Philippe Taquet étudie les sciences à la Sorbonne, puis au Muséum national d'histoire naturelle (MNHN). Il a pour professeur Jean Piveteau et Hubert Curien. Il est docteur en paléontologie en 1965, puis docteur en sciences naturelles en 1973 de la faculté des sciences de Paris.
Il est chercheur au CNRS de 1965 à 1981. En 1973, il est lauréat de la Fondation de la Vocation. À partir de 1981, il devient titulaire de la chaire de paléontologie du MNHN, à la suite de Jean-Pierre Lehman. Il dirige l'unité de recherche associée du CNRS, « Paléoanatomie, phylogénie, paléobiogéographie » de 1981 à 1996.
Il est élu membre correspondant de l'Académie des sciences le 19 mars 1990, puis membre titulaire le 30 novembre 2004 dans la section Sciences de l'univers. Il est vice-président de l'Académie pour la période 2011-2012 et président pour la période 2013-2014, ainsi que président du bureau de l'Institut de France pour 2014. En 2016, il est élu à l'Académie des sciences d'outre-mer. À partir de 2004, il est président de la Commission internationale pour l'histoire de la géologie (INHIGEO). Il est président du conseil d'administration de l'Institut océanographique à partir de mars 2017.
Sa vie aura été consacrée à la recherche en paléontologie et il a été un des rares paléontologues spécialistes des dinosaures. Philippe Taquet est un spécialiste des vertébrés mésozoiques (dinosaures, crocodiles, reptiles volants). Durant 50 ans, il a mené des explorations dans de nombreux pays, du désert du Ténéré au Niger au désert de Gobi en Mongolie, de la jungle du Laos aux montagnes du Haut Atlas marocain, à la recherche de nouveaux gisements fossilifères dans les sédiments du Jurassique et du Crétacé.
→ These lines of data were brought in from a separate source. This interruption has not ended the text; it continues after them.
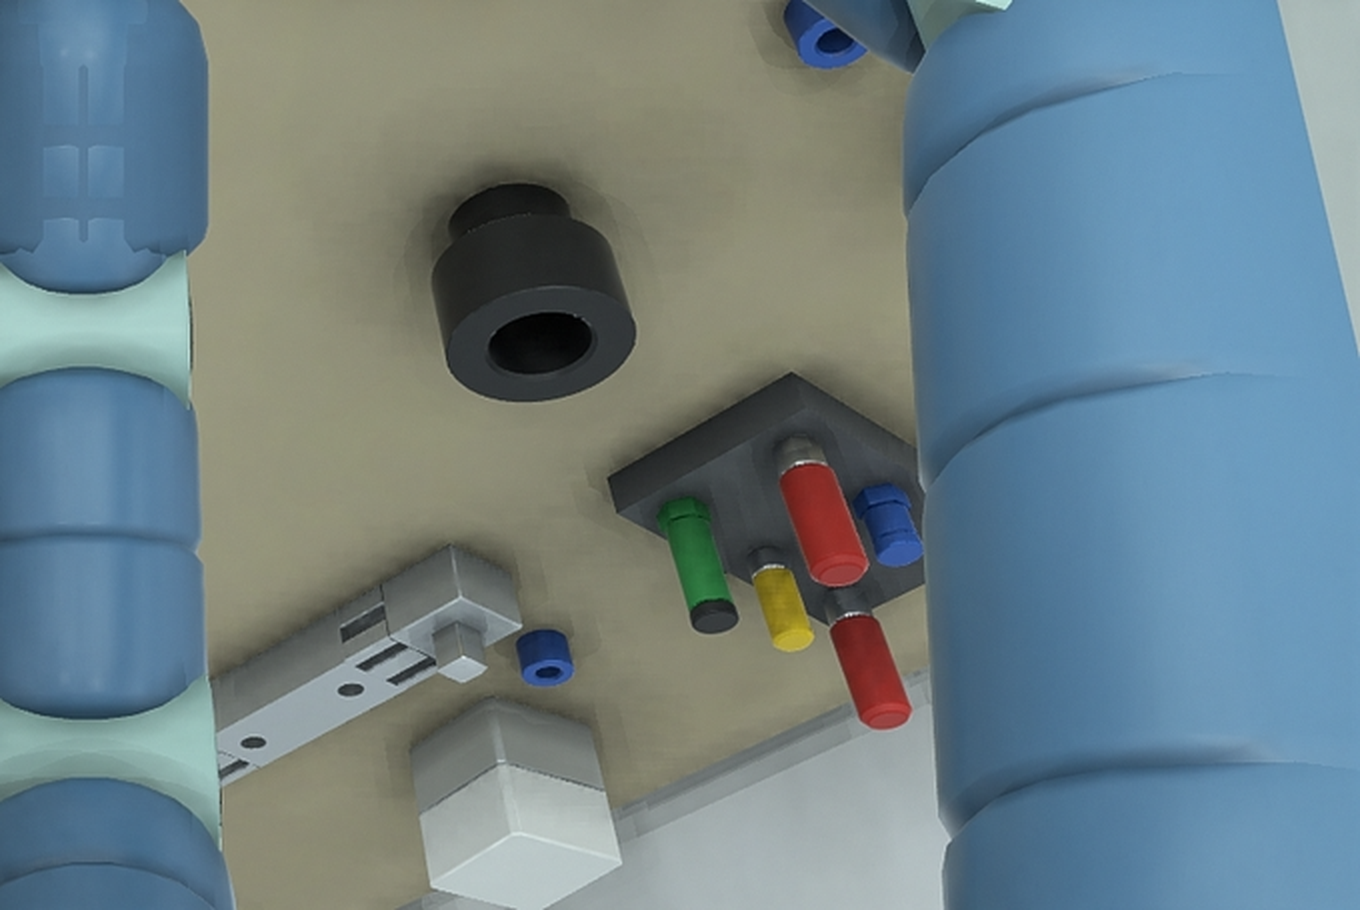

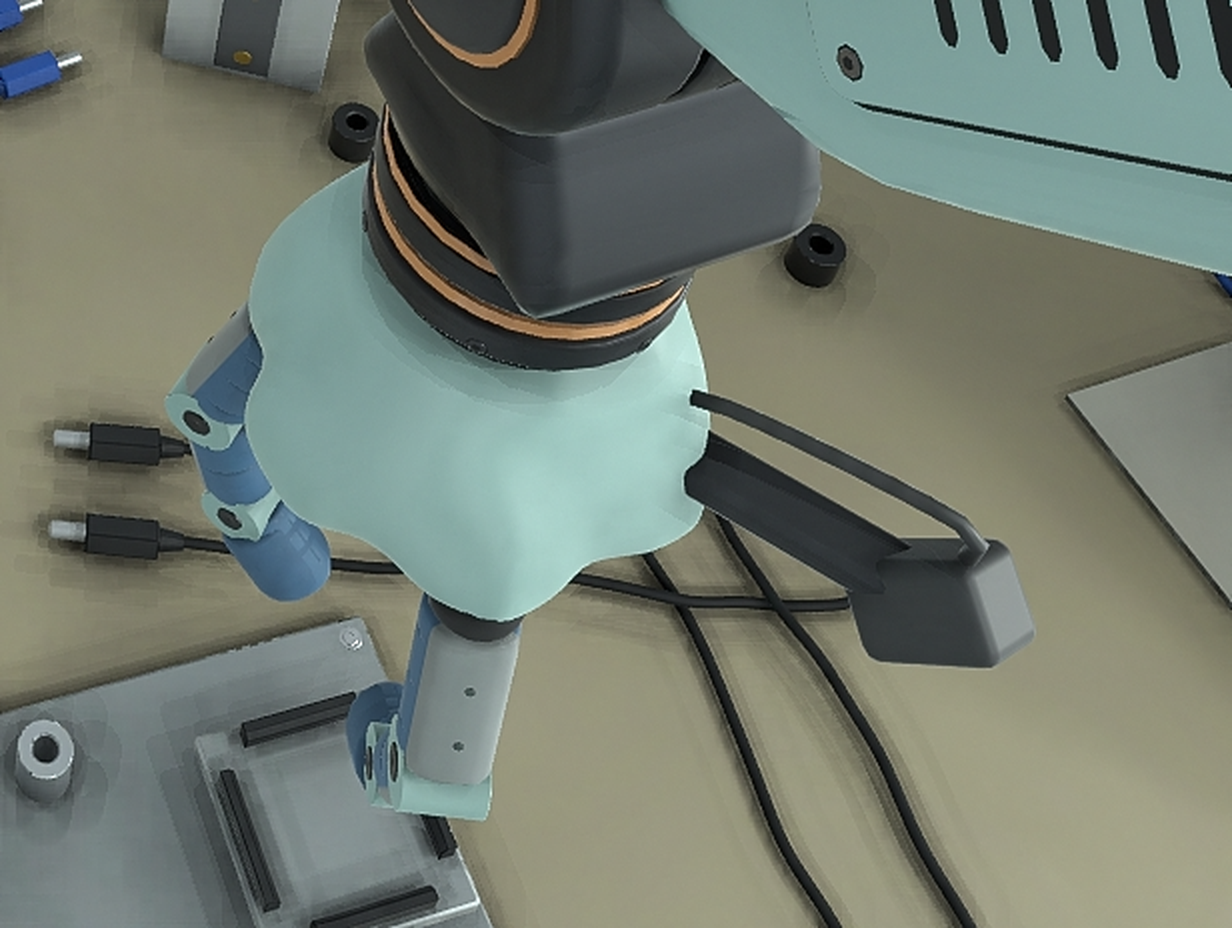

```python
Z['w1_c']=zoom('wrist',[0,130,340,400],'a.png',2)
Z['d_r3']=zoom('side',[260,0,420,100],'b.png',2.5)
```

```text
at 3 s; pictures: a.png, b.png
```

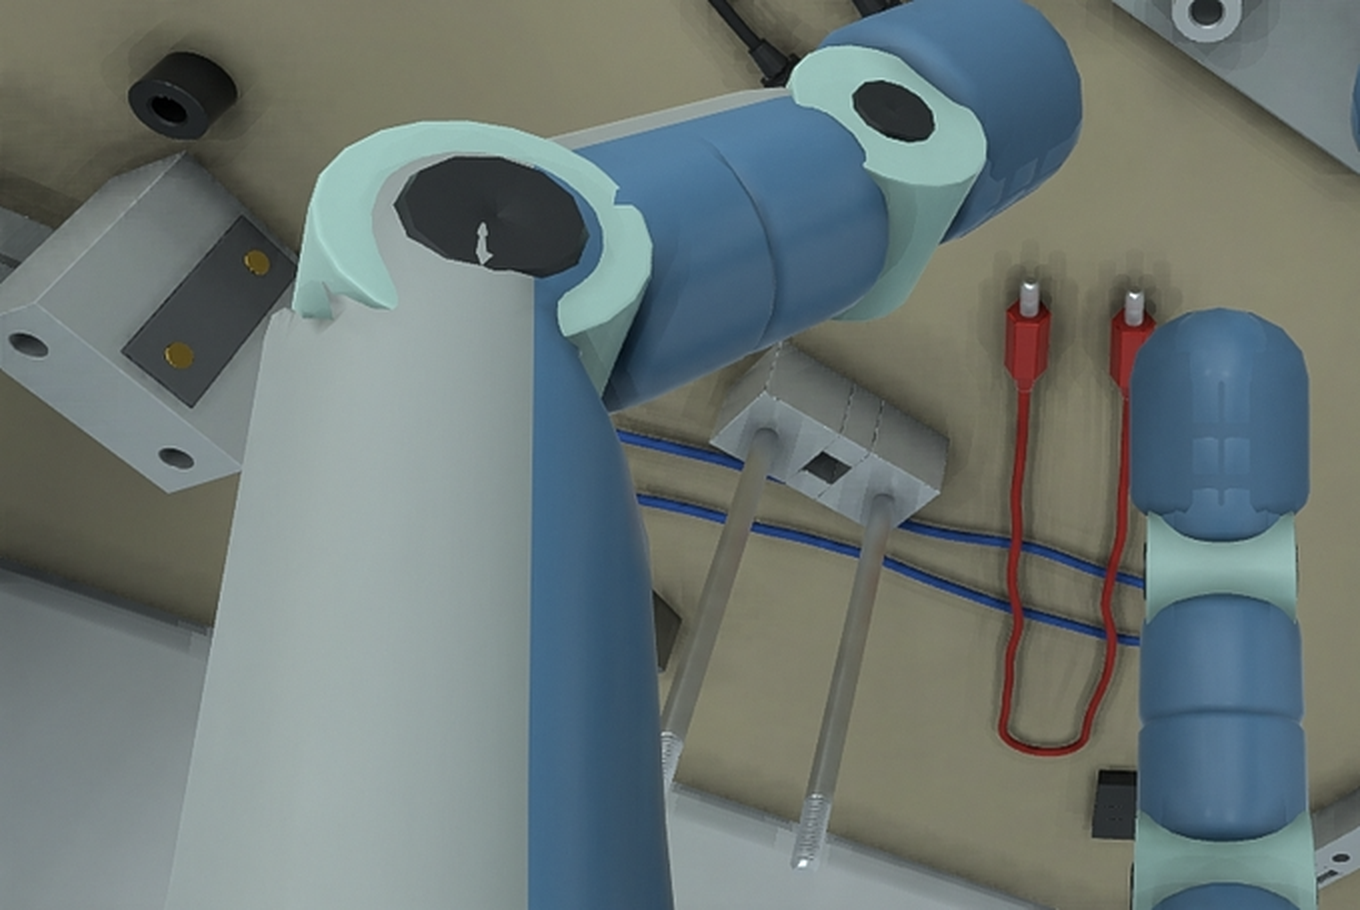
Ses expéditions ont été fructueuses avec la découverte et l’étude en 1965 du cimetière des dinosaures de Gadoufaoua au Niger, un gisement du Crétacé inférieur qui est considéré aujourd’hui comme le plus grand gisement de dinosaures d’Afrique. Six expéditions sur le terrain ont permis de récolter les ossements fossilisés de cinq nouveaux genres de dinosaures, dont un squelette complet d’un nouvel Iguanodontidé (Ouranosaurus nigeriensis), cousin du genre européen Iguanodon. Ce genre africain est un exemple intéressant montrant l’évolution des Iguanodontidés du Crétacé inférieur vers les Hadrosauridés, les dinosaures à bec de canard du Crétacé supérieur. Le même gisement a livré des os d’un étrange dinosaure carnivore à museau long et étroit, dont Philippe Taquet a été le premier à montrer qu’ils étaient ceux d’un dinosaure piscivore.
Le gisement de Gadoufaoua est célèbre également pour avoir livré le squelette du plus grand crocodile ayant existé (11 mètres de longueur) et connu aujourd’hui sous le nom de Sarcosuchus imperator ou plus simplement de « Super croc « . Il est aujourd'hui exposé dans la Galerie de Paléontologie et d'Anatomie comparée, au Jardin des plantes de Paris.
D’autres expéditions au Maroc ont amené la découverte dans les couches du Jurassique moyen de l’Atlas du squelette complet d’un énorme Dinosaure Sauropode Brachiosauridé, puis dans des niveaux du Jurassique inférieur l’un des tout premiers ancêtres des grands dinosaures herbivores.
Toutes ces découvertes ont changé complètement l’image traditionnelle que l’on avait de la distribution géographique des Dinosaures sur notre planète..
Philippe Taquet est l'un des initiateurs du musée des dinosaures de Savannakhet (Laos). Un sauropode, Nigersaurus taqueti, est nommé en hommage à Philippe Taquet en 1999.
La carrière scientifique de Philippe Taquet est liée à son engagement en faveur de l’éducation du public avec la présentation de Dinosaures dans des musées au Niger, au Maroc, en Algérie et au Laos. Philippe Taquet, qui a dirigé le Muséum national d’histoire naturelle à Paris de 1985 à 1990, a initié l'ambitieux programme de la restauration de la galerie de zoologie. La galerie rénovée prend le nom de grande galerie de l'Évolution et est inaugurée en 1998.